Oxidation of ethanol to acetaldehyde in brain and the possible behavioral consequences.

Abstract

One of the oldest theories of ethanol’s action is that the first metabolite, acetaldehyde, is responsible for some of the actions in the central nervous system (Hunt, 1996; Hashimoto et a1. 1989; Tan et a1. 1993; Bergamaschi et a1. 1988; Zimatkin and Deitrich, 1997; Thadani and Truitt, 1977; Collins et al. 1988; Heap et al. 1995). This hypothesis fell into disfavor for a number of reasons. The first was that following ethanol ingestion, the blood levels of acetaldehyde are extremely low, provided that the artifactual formation of acetaldehyde is accounted for (Sippel, 1974; Westcott et a1. 1980; Sippel and Eriksson, 1975; Tabakoff et a1. 1976; Zimatkin and Pronko, 1995).
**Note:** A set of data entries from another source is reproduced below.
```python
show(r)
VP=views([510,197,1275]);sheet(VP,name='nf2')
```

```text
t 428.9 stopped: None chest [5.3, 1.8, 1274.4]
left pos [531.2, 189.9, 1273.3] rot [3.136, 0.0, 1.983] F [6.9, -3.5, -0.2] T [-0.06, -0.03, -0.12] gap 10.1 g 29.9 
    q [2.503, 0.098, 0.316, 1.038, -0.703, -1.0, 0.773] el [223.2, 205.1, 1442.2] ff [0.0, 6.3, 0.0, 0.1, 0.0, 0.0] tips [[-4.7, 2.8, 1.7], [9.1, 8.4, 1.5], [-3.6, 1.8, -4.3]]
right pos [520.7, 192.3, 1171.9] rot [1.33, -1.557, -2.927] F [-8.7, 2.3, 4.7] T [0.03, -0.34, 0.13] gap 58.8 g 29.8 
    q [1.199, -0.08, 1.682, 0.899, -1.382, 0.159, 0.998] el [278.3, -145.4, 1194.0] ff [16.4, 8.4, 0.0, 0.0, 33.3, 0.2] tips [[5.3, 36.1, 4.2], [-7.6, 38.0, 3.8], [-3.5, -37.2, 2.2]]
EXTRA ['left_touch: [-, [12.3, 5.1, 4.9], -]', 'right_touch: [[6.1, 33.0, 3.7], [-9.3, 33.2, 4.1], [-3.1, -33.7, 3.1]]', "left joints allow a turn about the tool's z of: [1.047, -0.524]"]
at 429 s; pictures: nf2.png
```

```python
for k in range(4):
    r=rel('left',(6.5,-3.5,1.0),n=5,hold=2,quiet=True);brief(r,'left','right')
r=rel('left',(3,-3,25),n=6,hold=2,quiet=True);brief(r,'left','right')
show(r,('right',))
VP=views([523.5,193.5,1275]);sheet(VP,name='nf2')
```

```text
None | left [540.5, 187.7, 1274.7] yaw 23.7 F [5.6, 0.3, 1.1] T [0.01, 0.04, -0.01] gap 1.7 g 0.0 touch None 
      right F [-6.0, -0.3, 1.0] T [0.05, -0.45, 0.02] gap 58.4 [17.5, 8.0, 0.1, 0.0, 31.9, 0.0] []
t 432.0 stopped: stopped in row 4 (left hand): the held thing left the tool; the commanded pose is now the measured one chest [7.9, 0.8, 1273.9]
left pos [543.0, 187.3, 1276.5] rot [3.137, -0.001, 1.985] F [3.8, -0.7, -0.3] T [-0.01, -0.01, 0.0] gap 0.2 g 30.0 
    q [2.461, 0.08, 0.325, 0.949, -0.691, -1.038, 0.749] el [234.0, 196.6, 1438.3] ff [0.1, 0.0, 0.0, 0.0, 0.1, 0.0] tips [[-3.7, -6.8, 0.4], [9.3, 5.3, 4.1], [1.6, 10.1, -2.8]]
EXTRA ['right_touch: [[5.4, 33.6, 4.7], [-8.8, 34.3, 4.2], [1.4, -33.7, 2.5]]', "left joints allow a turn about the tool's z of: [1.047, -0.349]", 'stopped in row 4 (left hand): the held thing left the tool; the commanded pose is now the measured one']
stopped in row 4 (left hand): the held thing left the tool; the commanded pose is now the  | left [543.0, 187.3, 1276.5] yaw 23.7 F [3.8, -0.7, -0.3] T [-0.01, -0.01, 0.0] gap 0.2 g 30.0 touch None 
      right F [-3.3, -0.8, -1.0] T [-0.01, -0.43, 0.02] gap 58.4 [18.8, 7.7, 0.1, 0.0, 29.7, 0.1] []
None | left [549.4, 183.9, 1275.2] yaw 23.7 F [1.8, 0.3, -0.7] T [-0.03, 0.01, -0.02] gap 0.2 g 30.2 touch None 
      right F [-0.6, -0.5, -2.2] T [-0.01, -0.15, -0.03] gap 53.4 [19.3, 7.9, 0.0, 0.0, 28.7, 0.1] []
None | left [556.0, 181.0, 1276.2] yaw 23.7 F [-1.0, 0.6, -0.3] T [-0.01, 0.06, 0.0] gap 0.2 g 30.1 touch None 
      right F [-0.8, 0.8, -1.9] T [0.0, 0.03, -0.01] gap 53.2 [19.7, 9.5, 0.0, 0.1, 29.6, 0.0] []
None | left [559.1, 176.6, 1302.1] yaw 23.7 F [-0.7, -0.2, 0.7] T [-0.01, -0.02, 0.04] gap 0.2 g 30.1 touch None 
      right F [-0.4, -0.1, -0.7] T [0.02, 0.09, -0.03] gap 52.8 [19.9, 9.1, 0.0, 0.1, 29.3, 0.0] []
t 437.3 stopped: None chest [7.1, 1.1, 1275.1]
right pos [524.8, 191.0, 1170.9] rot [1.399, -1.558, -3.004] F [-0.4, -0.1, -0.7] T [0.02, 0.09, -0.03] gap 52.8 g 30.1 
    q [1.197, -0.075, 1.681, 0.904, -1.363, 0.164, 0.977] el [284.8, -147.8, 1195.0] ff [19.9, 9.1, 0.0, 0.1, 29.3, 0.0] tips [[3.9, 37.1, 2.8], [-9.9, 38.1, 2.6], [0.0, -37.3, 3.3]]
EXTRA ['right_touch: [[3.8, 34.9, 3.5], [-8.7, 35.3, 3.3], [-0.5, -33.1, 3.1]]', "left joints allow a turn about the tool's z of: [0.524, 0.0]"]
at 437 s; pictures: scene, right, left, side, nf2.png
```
The levels in normal humans are nearly undetectable in the blood, of the order of 1 μM. The second problem was that even if the blood acetaldehyde levels were significant, the molecule does not seem to be able to penetrate the blood brain barrier because of the presence of aldehyde dehydrogenase in blood vessels. Substantial blood levels were required before acetaldehyde appeared in the brain (Westcott et a1. 1980; Tabakoff et al. 1976; Sippel and Eriksson, 1975; Sippel, 1974; Sippel, 1974). A third issue was that one could inhibit the oxidation of ethanol to acetaldehyde with pyrazole but intoxication still ensued. Indeed the use of pyrazole was critical in the vapor chamber method of Goldstein where ethanol metabolism was slowed in order to physically addict mice to ethanol (Goldstein and Pal, 1971).